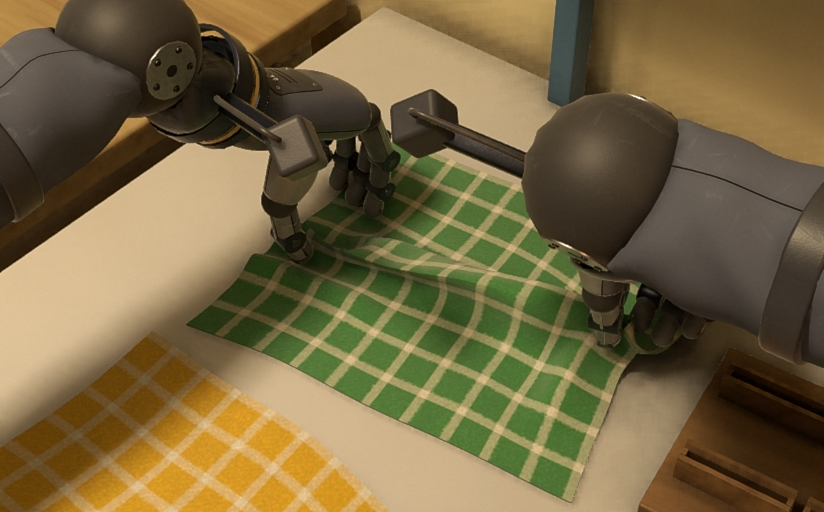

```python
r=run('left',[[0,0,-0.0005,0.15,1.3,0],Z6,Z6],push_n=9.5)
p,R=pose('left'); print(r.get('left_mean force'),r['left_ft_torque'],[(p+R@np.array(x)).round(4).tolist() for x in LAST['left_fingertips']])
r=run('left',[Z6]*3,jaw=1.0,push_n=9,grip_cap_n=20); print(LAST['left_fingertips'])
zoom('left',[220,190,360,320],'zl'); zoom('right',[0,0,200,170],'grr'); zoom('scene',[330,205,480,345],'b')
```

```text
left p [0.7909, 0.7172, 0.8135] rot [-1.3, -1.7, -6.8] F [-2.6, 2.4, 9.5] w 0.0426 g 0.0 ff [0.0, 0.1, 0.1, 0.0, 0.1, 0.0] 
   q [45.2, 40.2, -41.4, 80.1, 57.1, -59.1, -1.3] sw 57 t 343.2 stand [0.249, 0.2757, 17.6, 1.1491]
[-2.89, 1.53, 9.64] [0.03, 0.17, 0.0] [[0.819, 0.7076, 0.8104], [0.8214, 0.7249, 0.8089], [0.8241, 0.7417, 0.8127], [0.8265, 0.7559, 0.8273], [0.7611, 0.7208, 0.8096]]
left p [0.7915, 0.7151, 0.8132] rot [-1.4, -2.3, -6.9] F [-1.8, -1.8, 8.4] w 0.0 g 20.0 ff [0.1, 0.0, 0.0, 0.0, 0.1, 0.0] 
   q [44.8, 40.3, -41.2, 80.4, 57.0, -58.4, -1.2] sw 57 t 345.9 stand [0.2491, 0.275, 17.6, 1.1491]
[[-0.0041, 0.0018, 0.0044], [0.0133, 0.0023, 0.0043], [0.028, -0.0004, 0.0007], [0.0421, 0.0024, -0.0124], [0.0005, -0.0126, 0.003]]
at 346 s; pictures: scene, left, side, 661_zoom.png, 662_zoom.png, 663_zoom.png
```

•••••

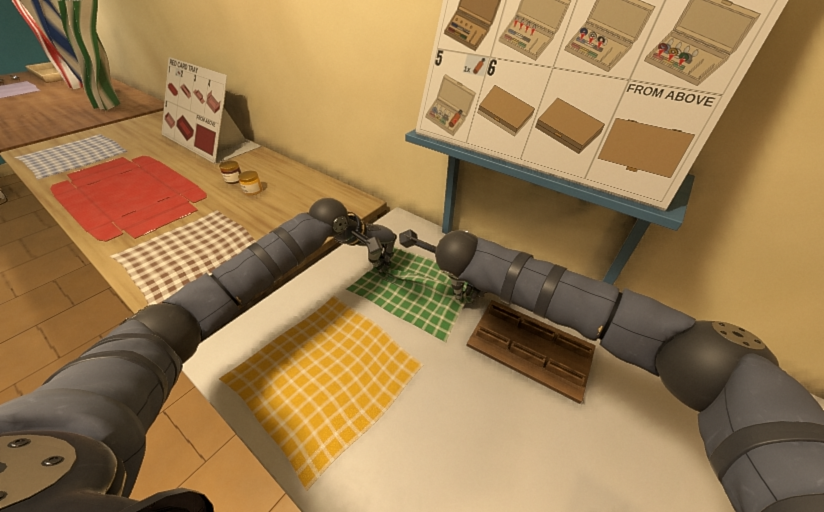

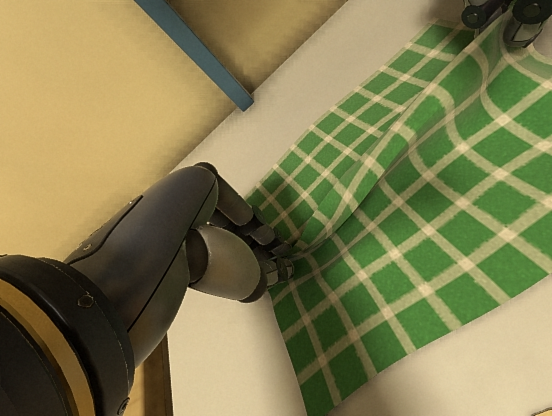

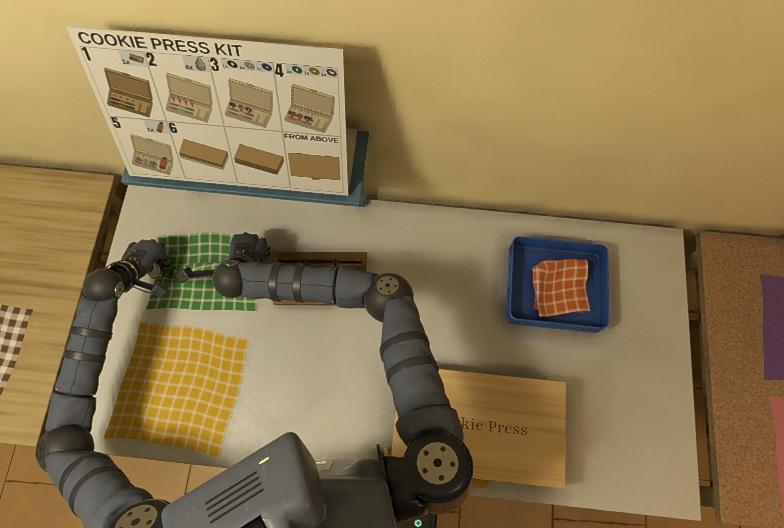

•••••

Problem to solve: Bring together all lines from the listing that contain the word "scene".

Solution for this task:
zoom('left',[220,190,360,320],'zl'); zoom('right',[0,0,200,170],'grr'); zoom('scene',[330,205,480,345],'b')
at 346 s; pictures: scene, left, side, 661_zoom.png, 662_zoom.png, 663_zoom.png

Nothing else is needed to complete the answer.